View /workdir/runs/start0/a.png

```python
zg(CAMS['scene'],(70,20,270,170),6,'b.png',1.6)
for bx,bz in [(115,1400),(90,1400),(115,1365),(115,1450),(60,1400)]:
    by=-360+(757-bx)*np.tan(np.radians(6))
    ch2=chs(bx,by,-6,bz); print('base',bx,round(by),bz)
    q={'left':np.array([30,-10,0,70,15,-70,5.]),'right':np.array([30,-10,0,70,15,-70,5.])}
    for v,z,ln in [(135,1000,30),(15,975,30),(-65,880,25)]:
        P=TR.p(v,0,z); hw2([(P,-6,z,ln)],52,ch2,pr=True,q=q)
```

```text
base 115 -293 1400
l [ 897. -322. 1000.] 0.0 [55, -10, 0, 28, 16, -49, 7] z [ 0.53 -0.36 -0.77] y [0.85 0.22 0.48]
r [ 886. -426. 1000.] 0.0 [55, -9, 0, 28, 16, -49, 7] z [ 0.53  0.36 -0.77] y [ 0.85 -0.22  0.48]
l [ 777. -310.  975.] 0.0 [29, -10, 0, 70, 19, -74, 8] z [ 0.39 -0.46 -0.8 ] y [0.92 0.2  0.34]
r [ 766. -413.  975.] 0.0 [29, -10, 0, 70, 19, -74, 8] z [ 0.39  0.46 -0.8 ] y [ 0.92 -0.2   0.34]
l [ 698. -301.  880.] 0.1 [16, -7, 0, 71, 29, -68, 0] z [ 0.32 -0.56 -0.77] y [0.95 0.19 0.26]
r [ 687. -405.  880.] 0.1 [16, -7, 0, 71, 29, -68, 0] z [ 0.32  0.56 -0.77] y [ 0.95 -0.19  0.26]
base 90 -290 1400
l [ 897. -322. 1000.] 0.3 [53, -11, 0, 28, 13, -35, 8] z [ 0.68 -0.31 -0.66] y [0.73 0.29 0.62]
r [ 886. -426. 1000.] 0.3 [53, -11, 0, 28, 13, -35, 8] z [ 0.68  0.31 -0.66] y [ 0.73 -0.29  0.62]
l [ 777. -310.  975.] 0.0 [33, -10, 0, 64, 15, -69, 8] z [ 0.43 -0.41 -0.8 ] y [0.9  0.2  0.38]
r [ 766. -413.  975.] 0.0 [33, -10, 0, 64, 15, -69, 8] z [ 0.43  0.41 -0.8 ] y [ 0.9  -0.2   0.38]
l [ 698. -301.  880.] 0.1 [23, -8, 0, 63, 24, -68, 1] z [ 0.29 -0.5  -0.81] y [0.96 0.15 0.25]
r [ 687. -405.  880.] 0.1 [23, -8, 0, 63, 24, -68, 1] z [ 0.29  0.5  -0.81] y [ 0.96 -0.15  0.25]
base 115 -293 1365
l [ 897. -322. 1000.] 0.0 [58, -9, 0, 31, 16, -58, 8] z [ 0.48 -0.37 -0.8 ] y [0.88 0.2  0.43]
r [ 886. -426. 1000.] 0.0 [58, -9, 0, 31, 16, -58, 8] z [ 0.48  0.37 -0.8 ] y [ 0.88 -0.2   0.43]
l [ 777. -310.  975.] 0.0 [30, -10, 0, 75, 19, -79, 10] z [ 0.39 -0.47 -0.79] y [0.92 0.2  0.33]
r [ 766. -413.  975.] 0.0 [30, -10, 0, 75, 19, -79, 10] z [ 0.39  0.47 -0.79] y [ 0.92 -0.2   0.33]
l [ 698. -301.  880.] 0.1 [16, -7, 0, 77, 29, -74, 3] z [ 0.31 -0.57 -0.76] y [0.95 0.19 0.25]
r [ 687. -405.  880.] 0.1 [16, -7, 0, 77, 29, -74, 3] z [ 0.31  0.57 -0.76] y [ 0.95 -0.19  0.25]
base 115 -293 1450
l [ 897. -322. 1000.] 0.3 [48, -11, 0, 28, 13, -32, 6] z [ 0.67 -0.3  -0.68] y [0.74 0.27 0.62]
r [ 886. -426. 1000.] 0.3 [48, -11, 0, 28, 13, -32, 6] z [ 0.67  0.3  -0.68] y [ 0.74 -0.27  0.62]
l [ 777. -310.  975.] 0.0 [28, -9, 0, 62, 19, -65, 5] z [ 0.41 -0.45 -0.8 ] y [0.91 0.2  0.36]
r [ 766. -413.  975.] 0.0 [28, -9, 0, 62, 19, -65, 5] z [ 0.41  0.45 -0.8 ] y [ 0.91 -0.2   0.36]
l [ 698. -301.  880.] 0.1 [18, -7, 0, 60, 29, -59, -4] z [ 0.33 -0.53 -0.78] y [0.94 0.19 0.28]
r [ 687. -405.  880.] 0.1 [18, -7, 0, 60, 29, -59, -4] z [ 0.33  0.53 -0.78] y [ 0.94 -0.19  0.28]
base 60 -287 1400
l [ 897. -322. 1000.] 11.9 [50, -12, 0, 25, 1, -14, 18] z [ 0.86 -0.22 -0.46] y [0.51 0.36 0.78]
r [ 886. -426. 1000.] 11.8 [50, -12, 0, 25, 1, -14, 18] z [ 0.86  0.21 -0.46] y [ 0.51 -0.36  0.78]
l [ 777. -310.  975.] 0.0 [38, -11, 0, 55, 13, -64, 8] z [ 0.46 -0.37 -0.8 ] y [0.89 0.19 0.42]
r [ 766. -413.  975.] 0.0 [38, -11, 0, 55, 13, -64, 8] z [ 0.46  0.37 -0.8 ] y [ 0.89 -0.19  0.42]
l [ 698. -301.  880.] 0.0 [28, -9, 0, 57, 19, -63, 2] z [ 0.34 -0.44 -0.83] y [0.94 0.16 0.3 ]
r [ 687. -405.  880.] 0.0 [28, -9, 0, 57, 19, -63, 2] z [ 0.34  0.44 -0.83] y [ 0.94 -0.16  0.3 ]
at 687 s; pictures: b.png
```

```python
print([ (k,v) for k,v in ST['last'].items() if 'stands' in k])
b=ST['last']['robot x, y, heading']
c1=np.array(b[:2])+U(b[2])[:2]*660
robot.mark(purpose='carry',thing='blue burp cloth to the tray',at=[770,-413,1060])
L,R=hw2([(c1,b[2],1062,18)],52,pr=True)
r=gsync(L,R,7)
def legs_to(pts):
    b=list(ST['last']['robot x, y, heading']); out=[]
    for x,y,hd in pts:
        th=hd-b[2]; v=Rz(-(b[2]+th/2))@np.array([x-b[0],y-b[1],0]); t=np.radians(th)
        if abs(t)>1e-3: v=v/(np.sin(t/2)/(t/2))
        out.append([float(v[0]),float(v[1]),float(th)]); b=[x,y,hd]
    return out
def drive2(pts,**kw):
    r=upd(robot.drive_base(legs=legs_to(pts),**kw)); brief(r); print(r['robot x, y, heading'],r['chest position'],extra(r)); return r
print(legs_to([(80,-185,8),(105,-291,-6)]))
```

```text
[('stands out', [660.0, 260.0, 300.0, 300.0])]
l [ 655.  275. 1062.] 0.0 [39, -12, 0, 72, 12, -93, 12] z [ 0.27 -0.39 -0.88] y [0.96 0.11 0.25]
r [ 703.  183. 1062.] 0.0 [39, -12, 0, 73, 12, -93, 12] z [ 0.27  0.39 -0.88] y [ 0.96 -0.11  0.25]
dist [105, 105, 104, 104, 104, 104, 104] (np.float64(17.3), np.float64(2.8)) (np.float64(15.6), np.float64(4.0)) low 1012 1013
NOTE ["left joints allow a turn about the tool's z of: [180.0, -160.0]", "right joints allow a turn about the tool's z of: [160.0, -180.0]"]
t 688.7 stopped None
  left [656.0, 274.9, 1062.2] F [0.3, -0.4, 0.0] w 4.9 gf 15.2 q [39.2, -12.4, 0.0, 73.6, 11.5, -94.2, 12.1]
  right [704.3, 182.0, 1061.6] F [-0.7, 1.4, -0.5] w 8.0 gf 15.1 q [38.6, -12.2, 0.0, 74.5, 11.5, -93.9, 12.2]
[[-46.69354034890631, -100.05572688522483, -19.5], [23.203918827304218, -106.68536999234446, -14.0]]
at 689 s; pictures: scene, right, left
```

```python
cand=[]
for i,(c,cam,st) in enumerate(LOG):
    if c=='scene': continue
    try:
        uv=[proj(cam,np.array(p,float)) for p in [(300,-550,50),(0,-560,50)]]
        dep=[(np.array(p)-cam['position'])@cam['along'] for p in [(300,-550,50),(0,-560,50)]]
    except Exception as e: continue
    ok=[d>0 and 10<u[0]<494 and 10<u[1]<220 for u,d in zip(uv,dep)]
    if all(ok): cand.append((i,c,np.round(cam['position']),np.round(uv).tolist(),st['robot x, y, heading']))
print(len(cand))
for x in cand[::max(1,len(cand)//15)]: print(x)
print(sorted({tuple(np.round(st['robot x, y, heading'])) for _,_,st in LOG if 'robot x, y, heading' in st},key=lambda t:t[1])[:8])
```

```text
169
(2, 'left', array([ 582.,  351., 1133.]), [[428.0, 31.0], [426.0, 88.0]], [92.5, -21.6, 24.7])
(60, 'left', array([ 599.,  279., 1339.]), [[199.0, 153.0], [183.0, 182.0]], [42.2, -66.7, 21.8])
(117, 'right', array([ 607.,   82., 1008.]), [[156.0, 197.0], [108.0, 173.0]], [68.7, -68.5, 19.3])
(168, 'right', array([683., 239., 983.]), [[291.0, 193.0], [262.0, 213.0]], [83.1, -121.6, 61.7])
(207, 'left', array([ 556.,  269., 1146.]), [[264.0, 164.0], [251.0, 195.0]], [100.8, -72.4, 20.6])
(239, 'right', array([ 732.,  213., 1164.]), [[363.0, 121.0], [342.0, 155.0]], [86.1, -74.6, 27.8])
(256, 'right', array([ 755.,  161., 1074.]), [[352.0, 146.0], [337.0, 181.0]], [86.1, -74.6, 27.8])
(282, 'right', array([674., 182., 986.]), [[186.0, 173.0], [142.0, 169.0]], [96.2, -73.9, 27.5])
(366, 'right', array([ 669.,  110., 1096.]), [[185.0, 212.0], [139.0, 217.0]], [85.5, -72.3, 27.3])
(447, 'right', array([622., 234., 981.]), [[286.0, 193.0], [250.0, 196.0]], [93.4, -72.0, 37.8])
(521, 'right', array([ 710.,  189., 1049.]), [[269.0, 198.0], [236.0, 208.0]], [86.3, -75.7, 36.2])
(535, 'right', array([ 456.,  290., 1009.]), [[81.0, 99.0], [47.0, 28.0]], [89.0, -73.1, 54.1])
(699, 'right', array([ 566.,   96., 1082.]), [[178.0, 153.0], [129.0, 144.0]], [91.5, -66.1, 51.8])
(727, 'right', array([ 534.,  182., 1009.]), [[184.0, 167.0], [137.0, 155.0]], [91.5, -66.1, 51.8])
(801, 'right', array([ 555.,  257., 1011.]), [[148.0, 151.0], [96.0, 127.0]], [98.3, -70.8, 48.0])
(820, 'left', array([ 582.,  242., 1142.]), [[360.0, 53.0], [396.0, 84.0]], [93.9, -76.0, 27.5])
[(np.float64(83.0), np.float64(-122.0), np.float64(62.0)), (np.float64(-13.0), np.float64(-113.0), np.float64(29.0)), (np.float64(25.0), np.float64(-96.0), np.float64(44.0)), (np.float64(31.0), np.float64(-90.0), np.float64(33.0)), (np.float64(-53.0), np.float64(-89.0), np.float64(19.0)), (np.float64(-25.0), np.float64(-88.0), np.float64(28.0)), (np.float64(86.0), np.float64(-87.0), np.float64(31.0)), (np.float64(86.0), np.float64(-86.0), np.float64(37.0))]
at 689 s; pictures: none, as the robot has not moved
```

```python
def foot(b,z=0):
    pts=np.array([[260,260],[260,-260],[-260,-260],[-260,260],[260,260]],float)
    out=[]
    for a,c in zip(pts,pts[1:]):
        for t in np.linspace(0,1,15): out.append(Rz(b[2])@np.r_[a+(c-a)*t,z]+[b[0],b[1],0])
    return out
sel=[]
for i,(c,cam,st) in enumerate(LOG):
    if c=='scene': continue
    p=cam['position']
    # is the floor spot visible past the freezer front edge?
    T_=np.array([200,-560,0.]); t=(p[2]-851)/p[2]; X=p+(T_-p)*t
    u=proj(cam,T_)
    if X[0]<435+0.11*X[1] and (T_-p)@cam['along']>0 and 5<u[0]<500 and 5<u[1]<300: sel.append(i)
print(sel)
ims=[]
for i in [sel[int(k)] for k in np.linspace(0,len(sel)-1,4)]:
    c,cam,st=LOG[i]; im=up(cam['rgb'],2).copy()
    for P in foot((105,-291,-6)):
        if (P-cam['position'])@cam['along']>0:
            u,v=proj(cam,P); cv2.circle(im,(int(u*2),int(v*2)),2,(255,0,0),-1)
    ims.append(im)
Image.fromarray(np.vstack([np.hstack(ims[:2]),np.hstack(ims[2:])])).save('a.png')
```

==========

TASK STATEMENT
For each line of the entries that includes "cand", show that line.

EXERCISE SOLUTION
cand=[]
    if all(ok): cand.append((i,c,np.round(cam['position']),np.round(uv).tolist(),st['robot x, y, heading']))
print(len(cand))
for x in cand[::max(1,len(cand)//15)]: print(x)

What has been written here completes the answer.